A partir de la ecuación 4 está claro que no se pueden separar completamente la mezcla de isómeros de la lactosa en un tiempo finito. No obstante, empleando esta ecuación, se estimó la masa de isómeros extraída en las extracciones posteriores al número 12 hasta no apreciar variaciones en esta en el orden de las centésimas, este límite se fijó teniendo en cuenta la precisión del método gravimétrico utilizado para medir la masa de la mezcla de isómeros. Como conclusión de este análisis se determinó que en 12 extracciones se separaba el 65 % de la mezcla de isómeros presentes en el crudo de la reacción. Se determinó además que de realizar un mayor número de extracciones aumentaría el consumo de disolvente y las cantidades que se obtendrían de masa de isómeros serian pequeñas, por lo que se vería afectada la economía del proceso.
Comparación de los dos procedimientos de purificación
Para comprobar la posibilidad de sustituir la primera purificación cromatográfica por una extracción líquido-líquido y una extracción líquido-sólido, se realizó la comparación de dos lotes: uno donde los pasos de purificación coinciden con lo descrito en la literatura, una purificación cromatográfica utilizando como disolventes cloroformo: metanol y como fase estacionaria sílica gel 60 y otro donde se realizaron los pasos propuestos, una extracción líquido-líquido y una extracción líquido-sólido, ambas operaciones utilizando las mejores condiciones encontradas en los epígrafes anteriores. En ambos casos se obtiene la mezcla de los isómeros 3´,4´ y 4´,6´isopropilidén de lactosa.
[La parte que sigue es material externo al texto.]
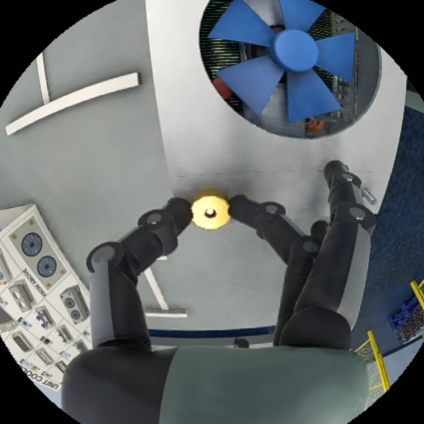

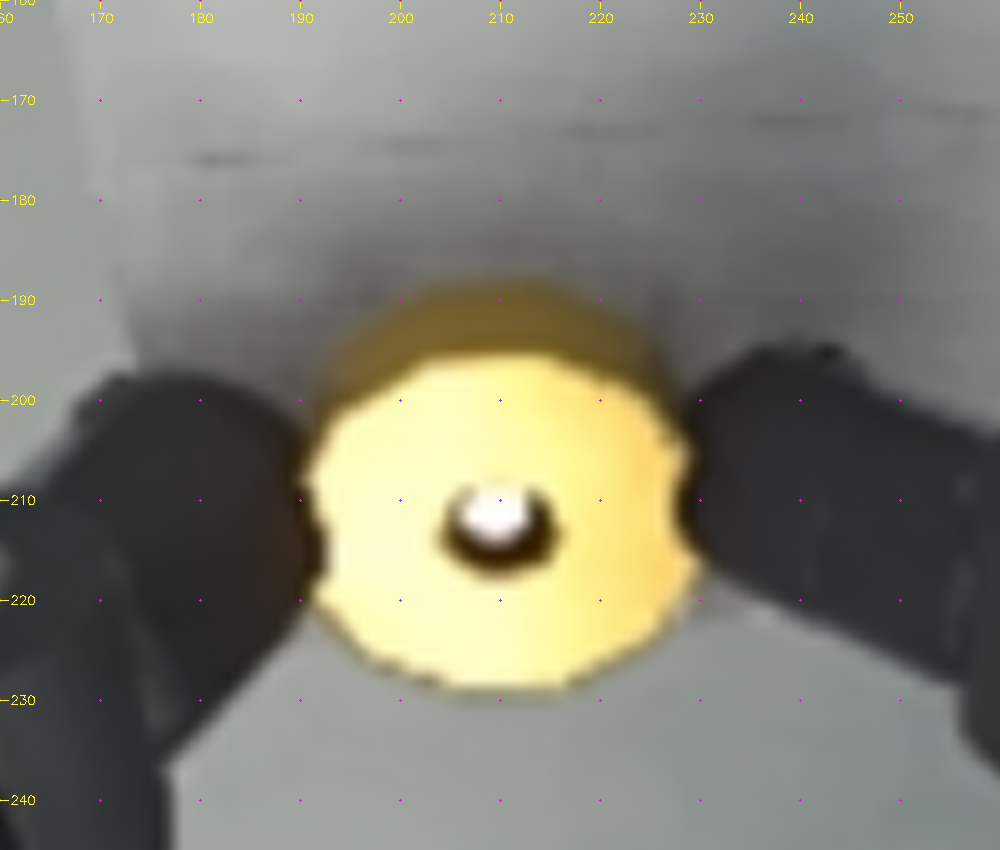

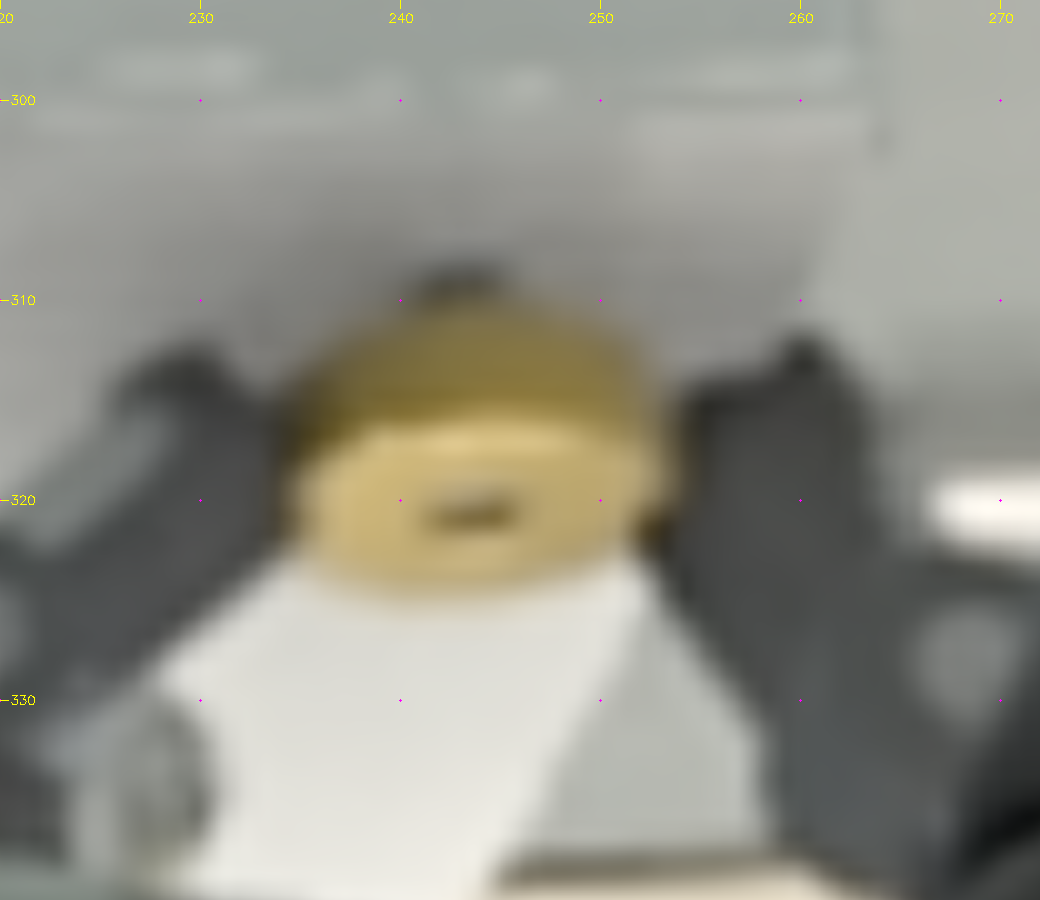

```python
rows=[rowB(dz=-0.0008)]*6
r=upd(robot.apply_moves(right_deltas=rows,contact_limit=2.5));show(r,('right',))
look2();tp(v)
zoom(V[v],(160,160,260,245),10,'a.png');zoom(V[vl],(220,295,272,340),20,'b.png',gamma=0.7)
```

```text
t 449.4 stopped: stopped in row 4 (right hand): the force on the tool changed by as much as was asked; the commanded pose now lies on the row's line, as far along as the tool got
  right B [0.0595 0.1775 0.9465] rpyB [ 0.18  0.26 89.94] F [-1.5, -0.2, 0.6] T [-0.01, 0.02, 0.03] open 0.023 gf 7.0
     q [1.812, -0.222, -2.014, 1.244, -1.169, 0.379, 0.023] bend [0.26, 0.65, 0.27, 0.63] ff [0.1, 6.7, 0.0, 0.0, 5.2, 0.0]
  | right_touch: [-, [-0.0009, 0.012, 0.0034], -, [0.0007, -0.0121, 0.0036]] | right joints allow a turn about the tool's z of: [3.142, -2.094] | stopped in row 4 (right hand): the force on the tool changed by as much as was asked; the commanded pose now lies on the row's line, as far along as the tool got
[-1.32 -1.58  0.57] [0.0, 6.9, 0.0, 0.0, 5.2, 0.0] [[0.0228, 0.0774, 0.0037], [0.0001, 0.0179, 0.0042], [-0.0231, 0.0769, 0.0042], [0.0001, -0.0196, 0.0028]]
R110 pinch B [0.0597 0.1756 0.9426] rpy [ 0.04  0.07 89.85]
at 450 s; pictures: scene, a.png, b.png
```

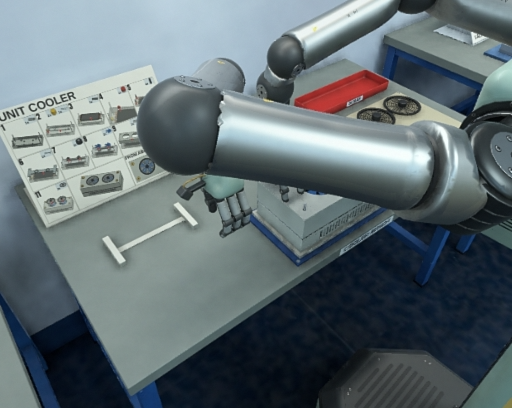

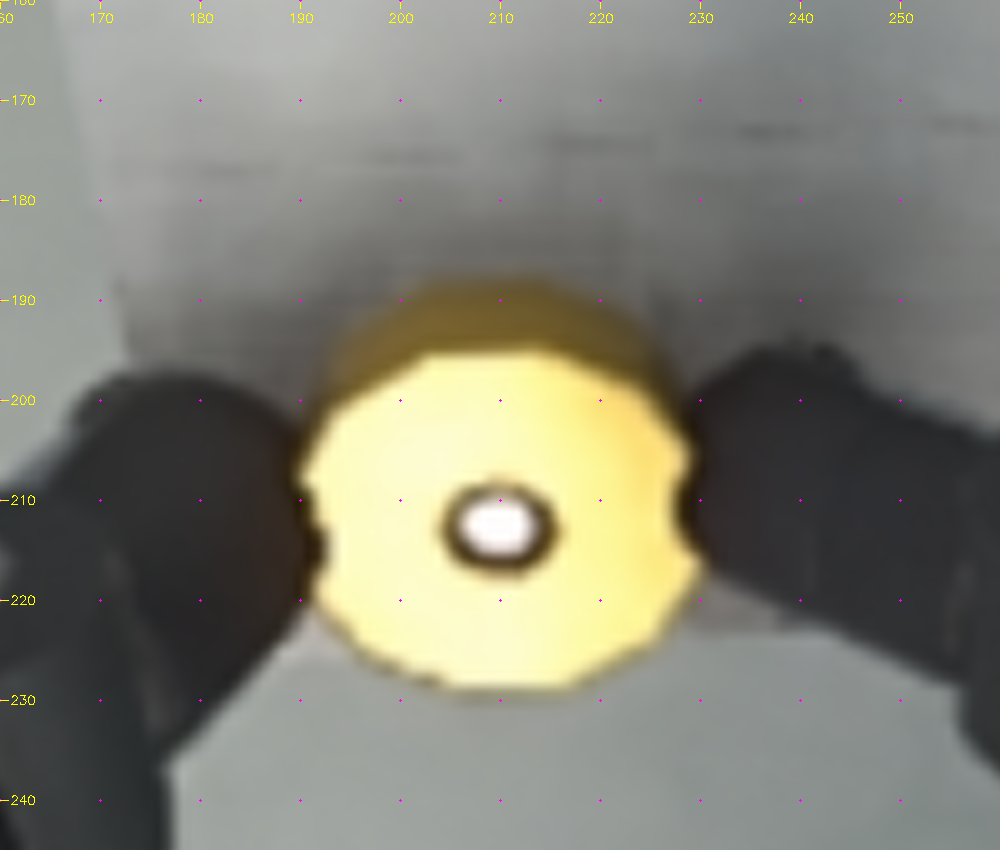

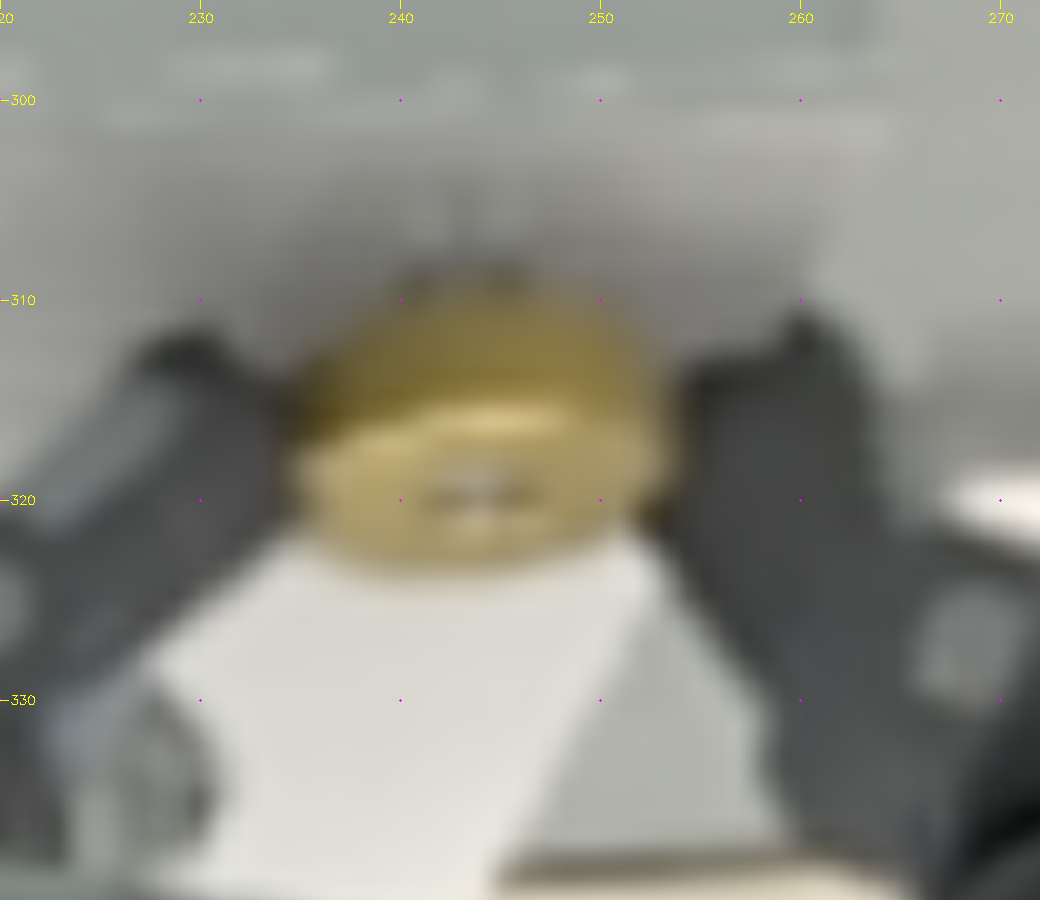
En la tabla 5 se aprecian las cantidades obtenidas siguiendo las dos variantes de purificación y en la tabla 6 se muestra una comparación de tiempo y volúmenes de disolventes consumidos en ambos métodos.
Como se observa en la tabla 5 la masa de mezcla de isómeros que se obtuvo por la vía propuesta es superior a la obtenida por la vía reportada en la literatura (Duclos, R.I. 2000). Además, esto se logró con una sensible disminución del tiempo de operación y del consumo de reactivos (tabla 6), lo que impacta directamente en la económica del proceso.
Conclusiones
Se encontraron las mejores condiciones en los intervalos estudiados en ambas extracciones que permiten obtener las mayores masas de los productos en cada uno de ellas. En la extracción líquido-líquido las condiciones adecuadas de operación son: relación entre el disolvente orgánico y la fase acuosa 1,5:1, velocidad de agitación 700 rpm y realizar ocho extracciones. En la extracción líquido-sólido las condiciones adecuadas de operación son: relación líquido-sólido 9:1, velocidad de agitación 300 rpm y realizar 12 extracciones.
El método de purificación propuesto de una extracción líquido-líquido y una líquido-sólido permiten obtener cantidades superiores de la mezcla de los isómeros 3´,4´ y 4´,6´isopropilidén de lactosa a las logradas empleando purificaciones cromatográficas, en un tiempo menor y con una notable reducción del consumo de reactivos.